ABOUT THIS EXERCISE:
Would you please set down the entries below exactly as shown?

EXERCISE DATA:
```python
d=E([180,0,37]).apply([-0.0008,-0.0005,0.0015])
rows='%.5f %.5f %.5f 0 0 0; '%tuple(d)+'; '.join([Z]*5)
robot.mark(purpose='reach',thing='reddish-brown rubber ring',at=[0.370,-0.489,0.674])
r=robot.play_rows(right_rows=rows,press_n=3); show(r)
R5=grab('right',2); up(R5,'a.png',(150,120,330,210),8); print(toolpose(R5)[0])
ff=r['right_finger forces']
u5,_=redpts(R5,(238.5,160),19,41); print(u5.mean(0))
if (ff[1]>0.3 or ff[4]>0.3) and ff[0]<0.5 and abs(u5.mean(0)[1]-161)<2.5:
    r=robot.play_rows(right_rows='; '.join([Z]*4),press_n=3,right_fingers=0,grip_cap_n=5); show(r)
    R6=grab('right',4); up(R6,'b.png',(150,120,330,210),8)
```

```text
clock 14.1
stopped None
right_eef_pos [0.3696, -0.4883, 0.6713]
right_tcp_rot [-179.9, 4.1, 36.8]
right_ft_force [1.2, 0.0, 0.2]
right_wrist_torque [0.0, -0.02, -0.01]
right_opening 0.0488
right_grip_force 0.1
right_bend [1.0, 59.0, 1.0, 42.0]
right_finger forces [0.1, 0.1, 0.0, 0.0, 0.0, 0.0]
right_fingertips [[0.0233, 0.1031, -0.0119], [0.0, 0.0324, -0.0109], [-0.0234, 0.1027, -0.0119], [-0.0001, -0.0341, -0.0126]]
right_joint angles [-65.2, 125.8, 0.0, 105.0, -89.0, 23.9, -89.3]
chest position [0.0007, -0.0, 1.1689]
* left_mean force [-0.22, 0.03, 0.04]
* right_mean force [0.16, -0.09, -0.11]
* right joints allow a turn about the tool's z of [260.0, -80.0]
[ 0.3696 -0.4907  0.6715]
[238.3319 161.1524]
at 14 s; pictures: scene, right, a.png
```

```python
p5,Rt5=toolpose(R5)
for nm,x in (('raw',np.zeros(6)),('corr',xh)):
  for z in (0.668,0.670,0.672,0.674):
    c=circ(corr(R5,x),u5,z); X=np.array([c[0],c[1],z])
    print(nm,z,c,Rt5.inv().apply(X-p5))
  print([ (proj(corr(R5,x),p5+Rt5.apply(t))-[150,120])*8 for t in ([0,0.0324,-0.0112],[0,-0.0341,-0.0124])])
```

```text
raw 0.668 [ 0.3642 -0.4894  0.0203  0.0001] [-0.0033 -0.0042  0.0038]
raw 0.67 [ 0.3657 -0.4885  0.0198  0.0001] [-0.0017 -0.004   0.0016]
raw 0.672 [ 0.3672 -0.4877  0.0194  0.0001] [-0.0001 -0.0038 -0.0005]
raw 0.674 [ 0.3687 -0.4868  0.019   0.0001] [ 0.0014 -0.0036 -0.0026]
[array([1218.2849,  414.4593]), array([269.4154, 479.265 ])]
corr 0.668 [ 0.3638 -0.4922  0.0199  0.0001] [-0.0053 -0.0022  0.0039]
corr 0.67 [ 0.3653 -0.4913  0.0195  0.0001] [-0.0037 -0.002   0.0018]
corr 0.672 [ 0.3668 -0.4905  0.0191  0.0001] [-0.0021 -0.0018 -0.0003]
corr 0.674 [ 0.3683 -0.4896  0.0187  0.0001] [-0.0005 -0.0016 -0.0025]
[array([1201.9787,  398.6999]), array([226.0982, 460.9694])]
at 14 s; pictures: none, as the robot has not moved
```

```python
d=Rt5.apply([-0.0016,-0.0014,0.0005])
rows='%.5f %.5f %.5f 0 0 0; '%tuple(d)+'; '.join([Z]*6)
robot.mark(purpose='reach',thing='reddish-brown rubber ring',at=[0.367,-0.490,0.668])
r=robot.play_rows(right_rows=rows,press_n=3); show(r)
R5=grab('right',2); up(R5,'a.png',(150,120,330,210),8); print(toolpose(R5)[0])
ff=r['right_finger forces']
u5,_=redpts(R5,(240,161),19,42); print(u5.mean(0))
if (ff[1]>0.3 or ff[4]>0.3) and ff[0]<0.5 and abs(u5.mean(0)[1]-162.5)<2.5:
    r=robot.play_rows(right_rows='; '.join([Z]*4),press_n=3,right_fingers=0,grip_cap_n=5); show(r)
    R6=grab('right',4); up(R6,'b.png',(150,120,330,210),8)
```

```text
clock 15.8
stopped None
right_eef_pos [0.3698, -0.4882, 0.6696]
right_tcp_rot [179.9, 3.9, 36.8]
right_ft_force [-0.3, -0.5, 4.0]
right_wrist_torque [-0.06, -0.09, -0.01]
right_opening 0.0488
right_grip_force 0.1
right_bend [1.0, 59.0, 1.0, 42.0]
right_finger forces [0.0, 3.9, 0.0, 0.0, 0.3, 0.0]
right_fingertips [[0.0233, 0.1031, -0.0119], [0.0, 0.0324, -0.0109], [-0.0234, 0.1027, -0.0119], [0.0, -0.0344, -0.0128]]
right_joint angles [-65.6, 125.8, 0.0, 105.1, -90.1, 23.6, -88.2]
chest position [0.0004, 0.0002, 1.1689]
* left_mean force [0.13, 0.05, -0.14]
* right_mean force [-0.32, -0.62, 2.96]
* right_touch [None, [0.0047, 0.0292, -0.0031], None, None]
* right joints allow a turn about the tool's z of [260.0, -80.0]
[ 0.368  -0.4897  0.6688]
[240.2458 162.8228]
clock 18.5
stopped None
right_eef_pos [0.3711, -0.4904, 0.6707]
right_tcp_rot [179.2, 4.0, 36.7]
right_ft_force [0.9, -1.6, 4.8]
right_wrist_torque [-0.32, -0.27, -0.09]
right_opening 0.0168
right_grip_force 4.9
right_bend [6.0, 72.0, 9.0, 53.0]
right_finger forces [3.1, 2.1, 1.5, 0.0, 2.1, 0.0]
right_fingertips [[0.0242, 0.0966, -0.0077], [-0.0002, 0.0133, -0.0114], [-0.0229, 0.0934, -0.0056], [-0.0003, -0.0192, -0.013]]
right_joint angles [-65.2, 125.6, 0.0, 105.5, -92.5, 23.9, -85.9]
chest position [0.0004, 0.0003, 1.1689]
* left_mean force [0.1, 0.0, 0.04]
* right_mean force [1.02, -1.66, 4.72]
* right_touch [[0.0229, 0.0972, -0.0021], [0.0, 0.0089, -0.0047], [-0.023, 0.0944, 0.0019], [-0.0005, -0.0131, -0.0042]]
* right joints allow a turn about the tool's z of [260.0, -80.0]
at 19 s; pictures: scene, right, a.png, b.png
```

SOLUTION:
```python
d=E([180,0,37]).apply([-0.0008,-0.0005,0.0015])
rows='%.5f %.5f %.5f 0 0 0; '%tuple(d)+'; '.join([Z]*5)
robot.mark(purpose='reach',thing='reddish-brown rubber ring',at=[0.370,-0.489,0.674])
r=robot.play_rows(right_rows=rows,press_n=3); show(r)
R5=grab('right',2); up(R5,'a.png',(150,120,330,210),8); print(toolpose(R5)[0])
ff=r['right_finger forces']
u5,_=redpts(R5,(238.5,160),19,41); print(u5.mean(0))
if (ff[1]>0.3 or ff[4]>0.3) and ff[0]<0.5 and abs(u5.mean(0)[1]-161)<2.5:
    r=robot.play_rows(right_rows='; '.join([Z]*4),press_n=3,right_fingers=0,grip_cap_n=5); show(r)
    R6=grab('right',4); up(R6,'b.png',(150,120,330,210),8)
```

```text
clock 14.1
stopped None
right_eef_pos [0.3696, -0.4883, 0.6713]
right_tcp_rot [-179.9, 4.1, 36.8]
right_ft_force [1.2, 0.0, 0.2]
right_wrist_torque [0.0, -0.02, -0.01]
right_opening 0.0488
right_grip_force 0.1
right_bend [1.0, 59.0, 1.0, 42.0]
right_finger forces [0.1, 0.1, 0.0, 0.0, 0.0, 0.0]
right_fingertips [[0.0233, 0.1031, -0.0119], [0.0, 0.0324, -0.0109], [-0.0234, 0.1027, -0.0119], [-0.0001, -0.0341, -0.0126]]
right_joint angles [-65.2, 125.8, 0.0, 105.0, -89.0, 23.9, -89.3]
chest position [0.0007, -0.0, 1.1689]
* left_mean force [-0.22, 0.03, 0.04]
* right_mean force [0.16, -0.09, -0.11]
* right joints allow a turn about the tool's z of [260.0, -80.0]
[ 0.3696 -0.4907  0.6715]
[238.3319 161.1524]
at 14 s; pictures: scene, right, a.png
```

```python
p5,Rt5=toolpose(R5)
for nm,x in (('raw',np.zeros(6)),('corr',xh)):
  for z in (0.668,0.670,0.672,0.674):
    c=circ(corr(R5,x),u5,z); X=np.array([c[0],c[1],z])
    print(nm,z,c,Rt5.inv().apply(X-p5))
  print([ (proj(corr(R5,x),p5+Rt5.apply(t))-[150,120])*8 for t in ([0,0.0324,-0.0112],[0,-0.0341,-0.0124])])
```

```text
raw 0.668 [ 0.3642 -0.4894  0.0203  0.0001] [-0.0033 -0.0042  0.0038]
raw 0.67 [ 0.3657 -0.4885  0.0198  0.0001] [-0.0017 -0.004   0.0016]
raw 0.672 [ 0.3672 -0.4877  0.0194  0.0001] [-0.0001 -0.0038 -0.0005]
raw 0.674 [ 0.3687 -0.4868  0.019   0.0001] [ 0.0014 -0.0036 -0.0026]
[array([1218.2849,  414.4593]), array([269.4154, 479.265 ])]
corr 0.668 [ 0.3638 -0.4922  0.0199  0.0001] [-0.0053 -0.0022  0.0039]
corr 0.67 [ 0.3653 -0.4913  0.0195  0.0001] [-0.0037 -0.002   0.0018]
corr 0.672 [ 0.3668 -0.4905  0.0191  0.0001] [-0.0021 -0.0018 -0.0003]
corr 0.674 [ 0.3683 -0.4896  0.0187  0.0001] [-0.0005 -0.0016 -0.0025]
[array([1201.9787,  398.6999]), array([226.0982, 460.9694])]
at 14 s; pictures: none, as the robot has not moved
```

```python
d=Rt5.apply([-0.0016,-0.0014,0.0005])
rows='%.5f %.5f %.5f 0 0 0; '%tuple(d)+'; '.join([Z]*6)
robot.mark(purpose='reach',thing='reddish-brown rubber ring',at=[0.367,-0.490,0.668])
r=robot.play_rows(right_rows=rows,press_n=3); show(r)
R5=grab('right',2); up(R5,'a.png',(150,120,330,210),8); print(toolpose(R5)[0])
ff=r['right_finger forces']
u5,_=redpts(R5,(240,161),19,42); print(u5.mean(0))
if (ff[1]>0.3 or ff[4]>0.3) and ff[0]<0.5 and abs(u5.mean(0)[1]-162.5)<2.5:
    r=robot.play_rows(right_rows='; '.join([Z]*4),press_n=3,right_fingers=0,grip_cap_n=5); show(r)
    R6=grab('right',4); up(R6,'b.png',(150,120,330,210),8)
```

```text
clock 15.8
stopped None
right_eef_pos [0.3698, -0.4882, 0.6696]
right_tcp_rot [179.9, 3.9, 36.8]
right_ft_force [-0.3, -0.5, 4.0]
right_wrist_torque [-0.06, -0.09, -0.01]
right_opening 0.0488
right_grip_force 0.1
right_bend [1.0, 59.0, 1.0, 42.0]
right_finger forces [0.0, 3.9, 0.0, 0.0, 0.3, 0.0]
right_fingertips [[0.0233, 0.1031, -0.0119], [0.0, 0.0324, -0.0109], [-0.0234, 0.1027, -0.0119], [0.0, -0.0344, -0.0128]]
right_joint angles [-65.6, 125.8, 0.0, 105.1, -90.1, 23.6, -88.2]
chest position [0.0004, 0.0002, 1.1689]
* left_mean force [0.13, 0.05, -0.14]
* right_mean force [-0.32, -0.62, 2.96]
* right_touch [None, [0.0047, 0.0292, -0.0031], None, None]
* right joints allow a turn about the tool's z of [260.0, -80.0]
[ 0.368  -0.4897  0.6688]
[240.2458 162.8228]
clock 18.5
stopped None
right_eef_pos [0.3711, -0.4904, 0.6707]
right_tcp_rot [179.2, 4.0, 36.7]
right_ft_force [0.9, -1.6, 4.8]
right_wrist_torque [-0.32, -0.27, -0.09]
right_opening 0.0168
right_grip_force 4.9
right_bend [6.0, 72.0, 9.0, 53.0]
right_finger forces [3.1, 2.1, 1.5, 0.0, 2.1, 0.0]
right_fingertips [[0.0242, 0.0966, -0.0077], [-0.0002, 0.0133, -0.0114], [-0.0229, 0.0934, -0.0056], [-0.0003, -0.0192, -0.013]]
right_joint angles [-65.2, 125.6, 0.0, 105.5, -92.5, 23.9, -85.9]
chest position [0.0004, 0.0003, 1.1689]
* left_mean force [0.1, 0.0, 0.04]
* right_mean force [1.02, -1.66, 4.72]
* right_touch [[0.0229, 0.0972, -0.0021], [0.0, 0.0089, -0.0047], [-0.023, 0.0944, 0.0019], [-0.0005, -0.0131, -0.0042]]
* right joints allow a turn about the tool's z of [260.0, -80.0]
at 19 s; pictures: scene, right, a.png, b.png
```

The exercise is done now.